San Rafael de Guatuso (Costa Rica) (AFP) – Dans le nord du Costa Rica, sur les flancs du volcan Tenorio et les rives des eaux turquoises du célèbre Rio Celeste, le peuple autochtone maleku réclame en vain sa part des retombées du tourisme sur ses terres ancestrales.
Dans la cordillère de Guanacaste, à environ 200 km au nord de la capitale San José, un petit lac et sa cascade haute d’une trentaine de mètres sur le « Rio Celeste » font chaque jour la joie d’un millier de touristes qui captent sur leurs appareils photo l’étonnante couleur révélée par le soleil du mélange d’acidité, de cuivre et de silicate d’aluminium issus des terres volcaniques.
Au coeur des forêts du Parc National du Volcan Tenorio et ses 18.000 hectares peuplés d’une riche faune, cette merveille naturelle dont elle est le joyau se trouve sur « une zone autochtone maleku », reconnaît le guide du Parc National, Félix Rojas.
Mais les visiteurs ne poussent jamais jusqu’au petit village indigène de Palenque Margarita, où des autochtones maleku leur ont pourtant préparé tout un programme de découverte de leur culture ancestrale au prix de 65 dollars par personne.
« Notre visite comprend une découverte de plantes médicinales, des activités artistiques, de tir à l’arc, une cérémonie traditionnelle maleku en costume, un déjeuner de cuisine typique… tout cela en langue maleku jaica », explique à l’AFP Dagoberto Elizondo, qui attend en vain le chaland.
Les rues sablonneuses du village parsemées de panneaux en espagnol, anglais et maleku jaica vantent une alternative touristique sans grand succès auprès des passagers qui débarquent de leurs autobus.
« Lieux sacrés »
Cela fait des mois qu’aucun client ne s’est présenté à la porte de la maison au toit de palme de Dagoberto Elizondo, embaumée par l’arôme des graines de cacao, torréfiées lentement sur le foyer.
« Dans les territoires autochtones du Costa Rica il n’y a pratiquement pas de travail. De quoi allons-nous vivre ? Aujourd’hui il faut de l’argent pour tout », se lamente le guide.
L’ethnie maleku est l’une des huit peuplades autochtones du Costa Rica, qui, à elles toutes, représentent 2,4% des 5,2 millions d’habitants du pays.
Les maleku, qui revendiquent le Rio Celeste comme faisant partie de terres ancestrales usurpées, se plaignent amèrement que le gouvernement costaricien empoche les droits d’entrée au Parc National sans qu’ils en profitent.
Aujourd’hui, seuls trois villages occupent moins de la moitié du territoire, selon l’organisation de défense des droits des peuples autochtones IWGIA.
Ce territoire du Rio Celeste, déplore Dagoberto Elizondo, « nous l’avons perdu, maintenant il est au gouvernement. Les cultures autochtones n’intéressent pratiquement pas les gouvernements » du Costa Rica.

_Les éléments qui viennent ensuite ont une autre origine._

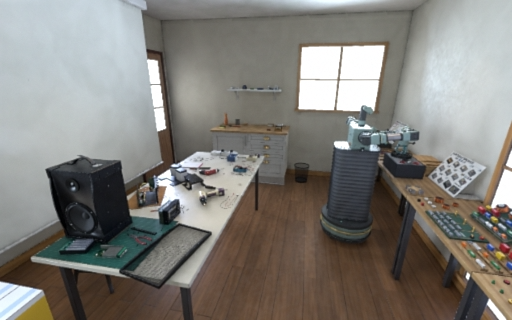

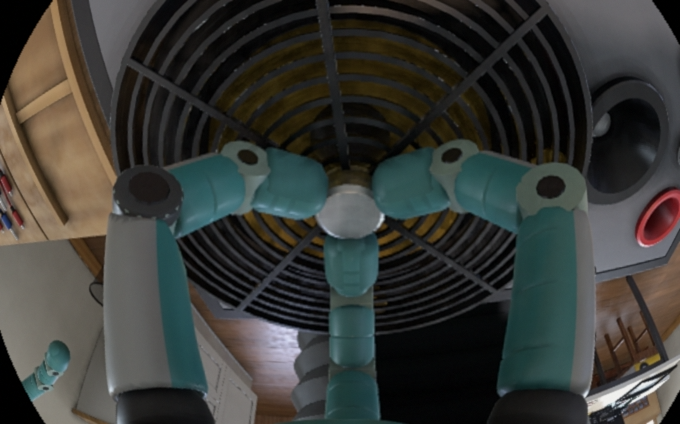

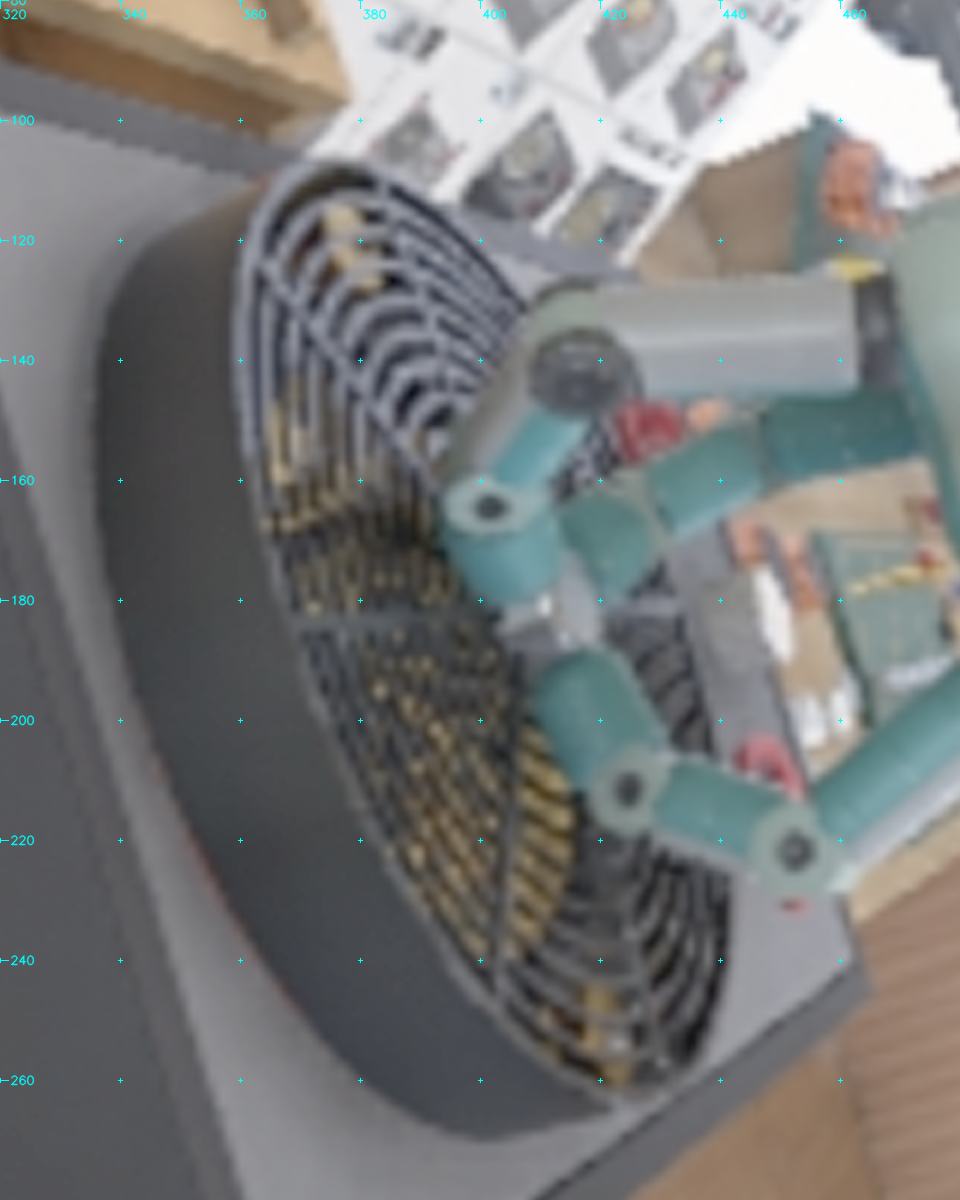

Le petit pays centroaméricain a pourtant adhéré à la Déclaration des Nations Unies sur les droits des peuples autochtones et à la Convention de l’Organisation internationale du travail (OIT) sur leurs droits à la terre.
La rivière et le volcan sont des « lieux sacrés » pour les maleku relève auprès de l’AFP Jenny Lacayo, une autochtone de Palenque Margarita âgée de 50 ans, qui elle aussi a mis sur pied un programme « culturel et touristique ».
Lorsqu’un maleku sent qu’il va mourir, il choisit un lieu où doit aller son âme, en général le volcan ou la source du Rio Celeste, explique-t-elle.
Selon la tradition du peuple autochtone, les visiteurs du Parc devraient se purifier avant d’entrer en consommant du cacao, un aliment sacré pour les maleku. Mais personne n’explique aux touristes la dimension « spirituelle » du lieu, déplore la guide indigène.